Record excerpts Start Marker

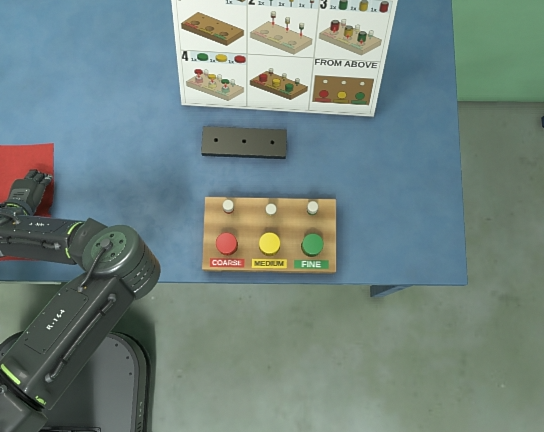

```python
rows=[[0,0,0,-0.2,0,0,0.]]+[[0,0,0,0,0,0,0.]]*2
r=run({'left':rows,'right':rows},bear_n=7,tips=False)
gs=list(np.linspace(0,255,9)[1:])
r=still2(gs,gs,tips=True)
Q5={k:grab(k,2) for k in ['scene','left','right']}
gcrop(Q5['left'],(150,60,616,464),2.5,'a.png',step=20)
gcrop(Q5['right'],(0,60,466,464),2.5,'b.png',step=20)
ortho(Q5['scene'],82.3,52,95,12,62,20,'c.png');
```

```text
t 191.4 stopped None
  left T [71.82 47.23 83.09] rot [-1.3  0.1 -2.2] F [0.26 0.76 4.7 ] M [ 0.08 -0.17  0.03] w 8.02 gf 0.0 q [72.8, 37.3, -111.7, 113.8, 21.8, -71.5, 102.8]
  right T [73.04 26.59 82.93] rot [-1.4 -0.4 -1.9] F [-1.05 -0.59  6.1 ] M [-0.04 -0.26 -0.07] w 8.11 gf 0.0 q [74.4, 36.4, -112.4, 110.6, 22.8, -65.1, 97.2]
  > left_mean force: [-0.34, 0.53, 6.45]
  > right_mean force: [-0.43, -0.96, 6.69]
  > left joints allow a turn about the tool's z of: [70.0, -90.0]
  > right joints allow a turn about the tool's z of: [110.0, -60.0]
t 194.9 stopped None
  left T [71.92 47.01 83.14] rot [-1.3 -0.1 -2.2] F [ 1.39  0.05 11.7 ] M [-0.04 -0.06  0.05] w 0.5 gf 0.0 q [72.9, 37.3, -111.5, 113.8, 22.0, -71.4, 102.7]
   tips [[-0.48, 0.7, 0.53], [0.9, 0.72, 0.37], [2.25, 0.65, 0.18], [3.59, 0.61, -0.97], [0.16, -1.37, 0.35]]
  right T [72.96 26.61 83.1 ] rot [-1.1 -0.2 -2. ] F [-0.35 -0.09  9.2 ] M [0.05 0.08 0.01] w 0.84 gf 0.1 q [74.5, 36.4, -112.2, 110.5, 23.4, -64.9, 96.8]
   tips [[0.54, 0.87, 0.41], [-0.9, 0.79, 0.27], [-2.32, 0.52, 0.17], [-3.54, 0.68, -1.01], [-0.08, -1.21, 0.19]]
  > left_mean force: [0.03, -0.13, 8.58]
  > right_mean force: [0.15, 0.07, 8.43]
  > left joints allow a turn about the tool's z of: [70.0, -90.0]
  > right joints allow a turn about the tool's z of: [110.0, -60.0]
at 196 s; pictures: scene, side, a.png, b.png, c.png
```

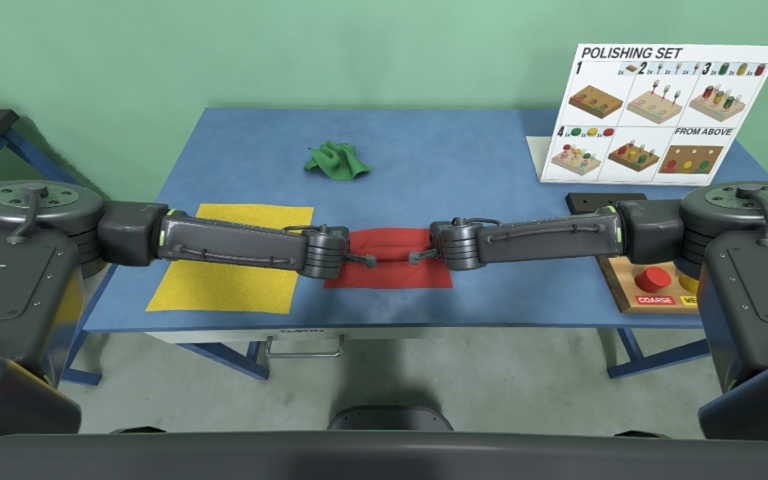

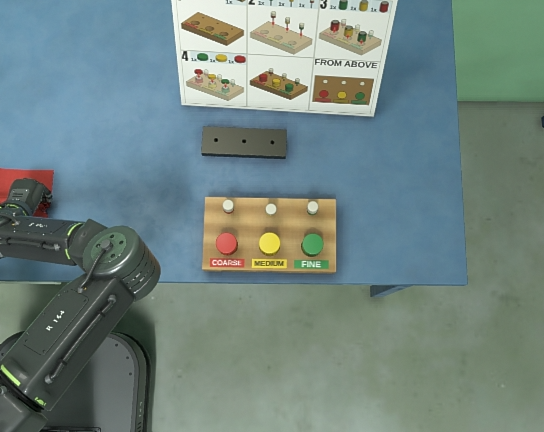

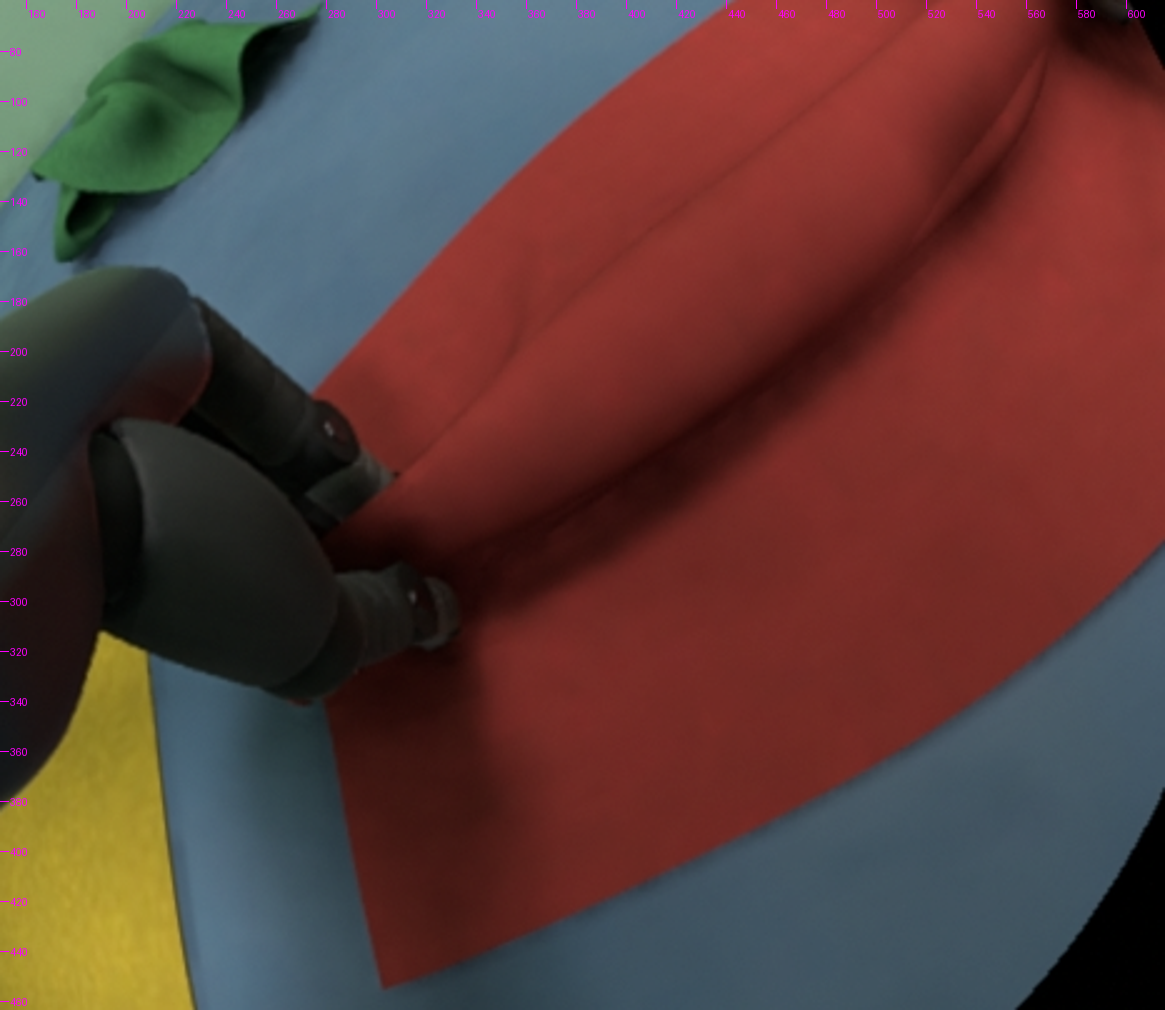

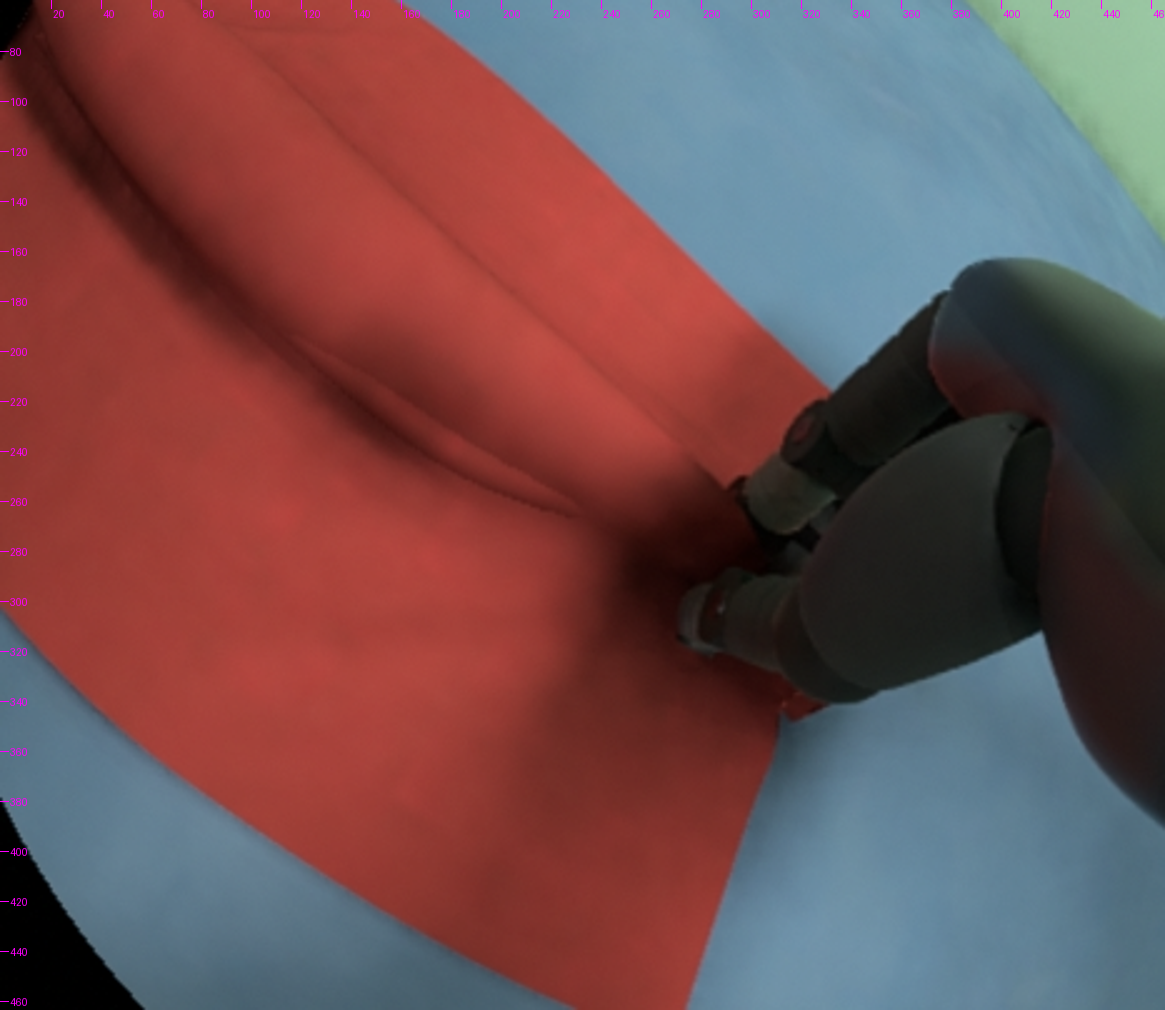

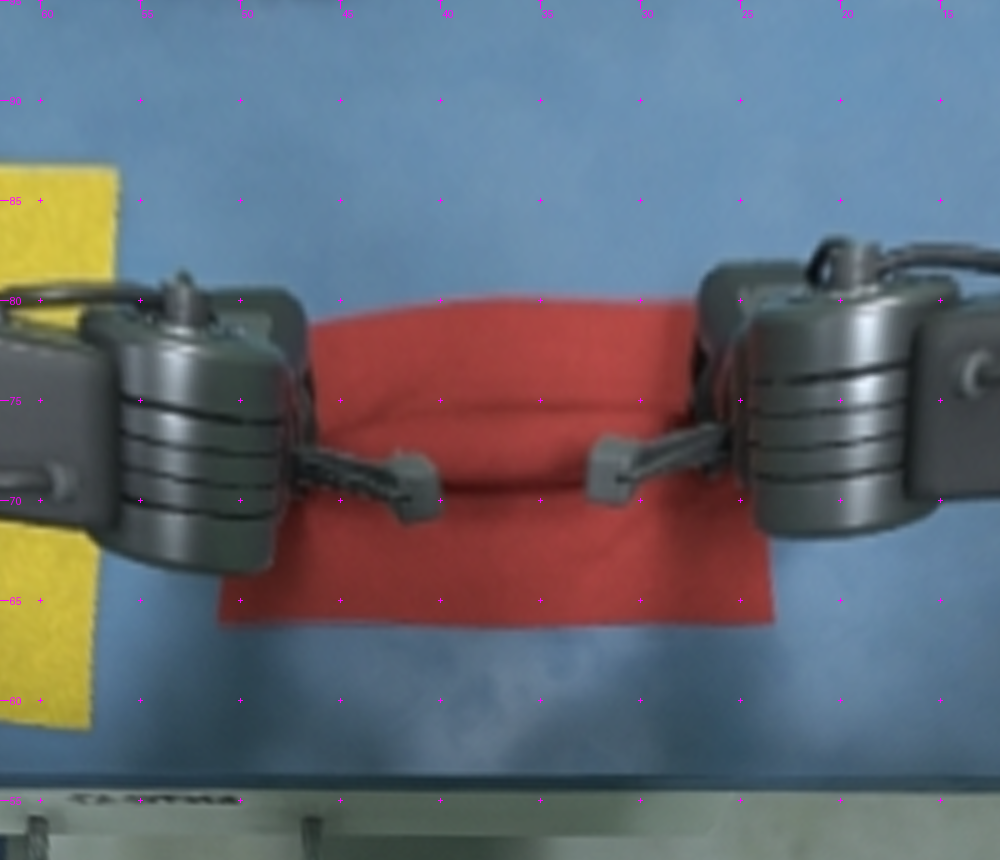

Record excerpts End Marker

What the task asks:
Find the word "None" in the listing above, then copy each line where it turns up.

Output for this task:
t 191.4 stopped None
t 194.9 stopped None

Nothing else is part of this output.